= Ion Aramendi =

Spanish television presenter

Ion Aramendi Urrestarazu (born 11 February 1977) is a Spanish journalist, television presenter and former basketball player. He presented programmes such as El cazador, the Spanish version of The Chase, on La 1 of Televisión Española. In 2022 he moved to Mediaset's Telecinco, presenting shows such as Supervivientes, Gran Hermano VIP and Factor X.

==Biography==
Born in San Sebastián in the Basque Country, Aramendi moved to Salamanca in Castile and León in 1996 to play basketball for CB Tormes and CB Avenida. During his time there, he also studied journalism at the Pontifical University of Salamanca. In 2002, he returned home to play for Santurtzi CB.

He began in television in 2009 as a reporter on the tabloid television programme Sálvame on Telecinco. In 2016, he moved to ETB 2 in his native region to present the current affairs programme ¡Qué me estás contando!, as well as New Year's Eve programmes on EITB.

In December 2019, Aramendi returned to national television as the host of El cazador on La 1, the Spanish adaptation of the British game show The Chase. His final episode was broadcast in May 2022, after he left Televisión Española to return to Telecinco.

In March and April 2020, Aramendi presented Todos en casa, a variety show at the start of the COVID-19 lockdown. It was broadcast from his home, with his family.

In February 2021, Aramendi was announced as the co-presenter of The Dancer with Sandra Cervera, an adaptation of The Greatest Dancer on La 1.

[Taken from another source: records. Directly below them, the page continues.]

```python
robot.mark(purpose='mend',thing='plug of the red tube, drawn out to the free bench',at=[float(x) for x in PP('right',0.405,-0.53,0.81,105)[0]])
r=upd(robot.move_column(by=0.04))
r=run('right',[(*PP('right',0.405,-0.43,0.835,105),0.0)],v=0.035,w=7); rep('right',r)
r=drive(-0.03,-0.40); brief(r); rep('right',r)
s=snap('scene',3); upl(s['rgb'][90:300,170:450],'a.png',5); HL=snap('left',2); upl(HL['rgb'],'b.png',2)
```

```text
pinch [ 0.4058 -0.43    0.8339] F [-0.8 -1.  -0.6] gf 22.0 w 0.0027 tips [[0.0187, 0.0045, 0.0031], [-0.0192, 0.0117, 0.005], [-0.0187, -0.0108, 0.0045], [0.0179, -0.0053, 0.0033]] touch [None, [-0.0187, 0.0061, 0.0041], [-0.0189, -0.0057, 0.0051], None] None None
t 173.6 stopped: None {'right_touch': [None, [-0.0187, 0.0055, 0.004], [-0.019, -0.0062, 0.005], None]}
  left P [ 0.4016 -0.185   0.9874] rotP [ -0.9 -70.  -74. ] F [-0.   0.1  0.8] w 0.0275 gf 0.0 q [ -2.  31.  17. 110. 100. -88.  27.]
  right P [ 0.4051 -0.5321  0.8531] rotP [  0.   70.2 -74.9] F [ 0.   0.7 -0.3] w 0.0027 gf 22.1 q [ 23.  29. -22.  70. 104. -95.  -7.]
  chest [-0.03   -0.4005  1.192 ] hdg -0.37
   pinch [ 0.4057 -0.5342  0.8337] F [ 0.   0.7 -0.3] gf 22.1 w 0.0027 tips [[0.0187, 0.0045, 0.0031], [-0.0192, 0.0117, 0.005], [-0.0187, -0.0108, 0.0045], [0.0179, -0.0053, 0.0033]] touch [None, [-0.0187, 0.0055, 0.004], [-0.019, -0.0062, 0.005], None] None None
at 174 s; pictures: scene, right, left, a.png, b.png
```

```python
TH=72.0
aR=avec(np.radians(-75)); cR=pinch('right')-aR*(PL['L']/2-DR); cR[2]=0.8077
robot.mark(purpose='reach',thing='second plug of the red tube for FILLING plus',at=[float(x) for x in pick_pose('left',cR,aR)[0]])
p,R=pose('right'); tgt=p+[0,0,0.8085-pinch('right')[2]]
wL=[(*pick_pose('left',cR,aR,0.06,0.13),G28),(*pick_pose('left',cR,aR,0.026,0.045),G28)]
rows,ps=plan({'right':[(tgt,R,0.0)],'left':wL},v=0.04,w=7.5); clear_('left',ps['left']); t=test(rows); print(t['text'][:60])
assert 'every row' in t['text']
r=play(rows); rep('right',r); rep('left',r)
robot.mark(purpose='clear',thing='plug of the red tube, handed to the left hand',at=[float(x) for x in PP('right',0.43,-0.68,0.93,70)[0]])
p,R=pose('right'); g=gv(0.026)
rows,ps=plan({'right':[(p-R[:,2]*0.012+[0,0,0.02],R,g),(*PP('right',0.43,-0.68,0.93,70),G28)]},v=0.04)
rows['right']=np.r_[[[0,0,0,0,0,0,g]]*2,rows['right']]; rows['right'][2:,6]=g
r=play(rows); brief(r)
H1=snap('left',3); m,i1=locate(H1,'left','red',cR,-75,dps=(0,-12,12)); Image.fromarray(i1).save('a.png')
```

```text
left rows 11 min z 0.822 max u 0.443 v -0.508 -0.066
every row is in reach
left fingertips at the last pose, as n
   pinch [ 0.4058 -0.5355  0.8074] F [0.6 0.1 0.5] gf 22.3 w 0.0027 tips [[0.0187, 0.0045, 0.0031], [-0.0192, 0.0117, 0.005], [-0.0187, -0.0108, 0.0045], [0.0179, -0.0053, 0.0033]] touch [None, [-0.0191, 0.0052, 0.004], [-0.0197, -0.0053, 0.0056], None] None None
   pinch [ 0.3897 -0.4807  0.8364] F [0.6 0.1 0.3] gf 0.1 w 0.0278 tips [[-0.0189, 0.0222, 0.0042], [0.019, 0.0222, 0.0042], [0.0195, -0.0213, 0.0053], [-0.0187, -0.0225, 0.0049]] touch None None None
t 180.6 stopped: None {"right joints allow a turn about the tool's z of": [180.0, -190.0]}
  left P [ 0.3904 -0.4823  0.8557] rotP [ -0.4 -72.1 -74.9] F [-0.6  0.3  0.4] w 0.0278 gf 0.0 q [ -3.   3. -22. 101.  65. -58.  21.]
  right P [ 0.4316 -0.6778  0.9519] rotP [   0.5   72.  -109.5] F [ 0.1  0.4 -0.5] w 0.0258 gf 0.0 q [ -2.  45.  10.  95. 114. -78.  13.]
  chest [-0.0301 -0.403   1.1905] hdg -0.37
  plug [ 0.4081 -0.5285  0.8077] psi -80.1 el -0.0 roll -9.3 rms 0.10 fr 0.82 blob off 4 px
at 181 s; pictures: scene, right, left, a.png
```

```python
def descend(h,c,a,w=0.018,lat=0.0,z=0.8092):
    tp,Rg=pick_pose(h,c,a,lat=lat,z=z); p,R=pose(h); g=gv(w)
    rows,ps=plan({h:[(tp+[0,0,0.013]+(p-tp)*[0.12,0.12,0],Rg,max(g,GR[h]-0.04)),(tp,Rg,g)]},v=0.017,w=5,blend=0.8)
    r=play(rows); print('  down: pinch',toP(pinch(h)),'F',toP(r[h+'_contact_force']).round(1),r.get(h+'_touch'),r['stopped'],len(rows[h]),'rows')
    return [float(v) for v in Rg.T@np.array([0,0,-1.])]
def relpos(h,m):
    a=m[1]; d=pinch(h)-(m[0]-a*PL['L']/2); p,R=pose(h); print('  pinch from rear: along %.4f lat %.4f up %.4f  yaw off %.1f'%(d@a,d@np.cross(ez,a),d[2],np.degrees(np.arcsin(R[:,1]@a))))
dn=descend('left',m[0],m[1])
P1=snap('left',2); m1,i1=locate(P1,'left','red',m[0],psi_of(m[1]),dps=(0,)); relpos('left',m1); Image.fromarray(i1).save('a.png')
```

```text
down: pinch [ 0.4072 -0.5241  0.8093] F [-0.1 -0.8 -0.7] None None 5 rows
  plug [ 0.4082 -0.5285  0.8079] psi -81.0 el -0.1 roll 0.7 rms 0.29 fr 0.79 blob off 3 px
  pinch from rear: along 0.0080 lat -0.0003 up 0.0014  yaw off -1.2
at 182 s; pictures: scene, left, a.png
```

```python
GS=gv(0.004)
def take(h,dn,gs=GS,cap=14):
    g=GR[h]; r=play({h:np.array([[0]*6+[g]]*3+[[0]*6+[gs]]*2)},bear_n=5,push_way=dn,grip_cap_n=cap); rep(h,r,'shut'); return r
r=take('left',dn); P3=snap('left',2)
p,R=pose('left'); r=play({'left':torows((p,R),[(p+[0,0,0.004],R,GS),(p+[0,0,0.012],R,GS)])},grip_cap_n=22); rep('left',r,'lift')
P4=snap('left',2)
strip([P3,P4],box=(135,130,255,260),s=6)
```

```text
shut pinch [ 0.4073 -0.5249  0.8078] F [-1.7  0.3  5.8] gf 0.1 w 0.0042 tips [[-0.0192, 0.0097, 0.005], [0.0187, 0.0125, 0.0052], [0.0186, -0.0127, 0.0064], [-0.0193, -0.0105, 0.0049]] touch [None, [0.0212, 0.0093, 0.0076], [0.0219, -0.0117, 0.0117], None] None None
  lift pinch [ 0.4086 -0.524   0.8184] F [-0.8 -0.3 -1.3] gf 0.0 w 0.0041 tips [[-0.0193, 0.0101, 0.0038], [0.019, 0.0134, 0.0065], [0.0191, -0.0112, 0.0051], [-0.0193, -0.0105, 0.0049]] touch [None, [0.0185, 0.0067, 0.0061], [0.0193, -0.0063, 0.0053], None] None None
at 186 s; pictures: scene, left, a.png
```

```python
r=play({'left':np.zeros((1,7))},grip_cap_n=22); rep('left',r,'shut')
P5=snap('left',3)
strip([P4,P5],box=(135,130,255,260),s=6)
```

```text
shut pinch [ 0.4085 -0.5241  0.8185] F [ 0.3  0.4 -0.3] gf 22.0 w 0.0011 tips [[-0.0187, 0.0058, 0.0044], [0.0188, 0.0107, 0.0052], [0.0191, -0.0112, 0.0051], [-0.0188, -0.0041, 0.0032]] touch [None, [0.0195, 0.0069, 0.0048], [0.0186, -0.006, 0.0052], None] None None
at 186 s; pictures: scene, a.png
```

In 2022, Aramendi returned to Telecinco to present the debate show of Supervivientes, the Spanish version of Survivor. Later in the year, he was tipped to host a new daily show titled El ático, but after the project failed to make it past the pilot stage, in November he was announced as the presenter of Reacción en cadena, the Spanish adaptation of the American game show Chain Reaction.

In 2023, Aramendi became the host of the nightly "debate" episodes of the Gran Hermano VIP reality show reboot. In February 2024, he was announced as the host for the upcoming fourth season of the relaunched Factor X.

==Personal life==
Aramendi married María in Salamanca in 2011. As of 2020, they had two sons. He is the third of four brothers, who were all teammates at CB Avenida in 2000–01.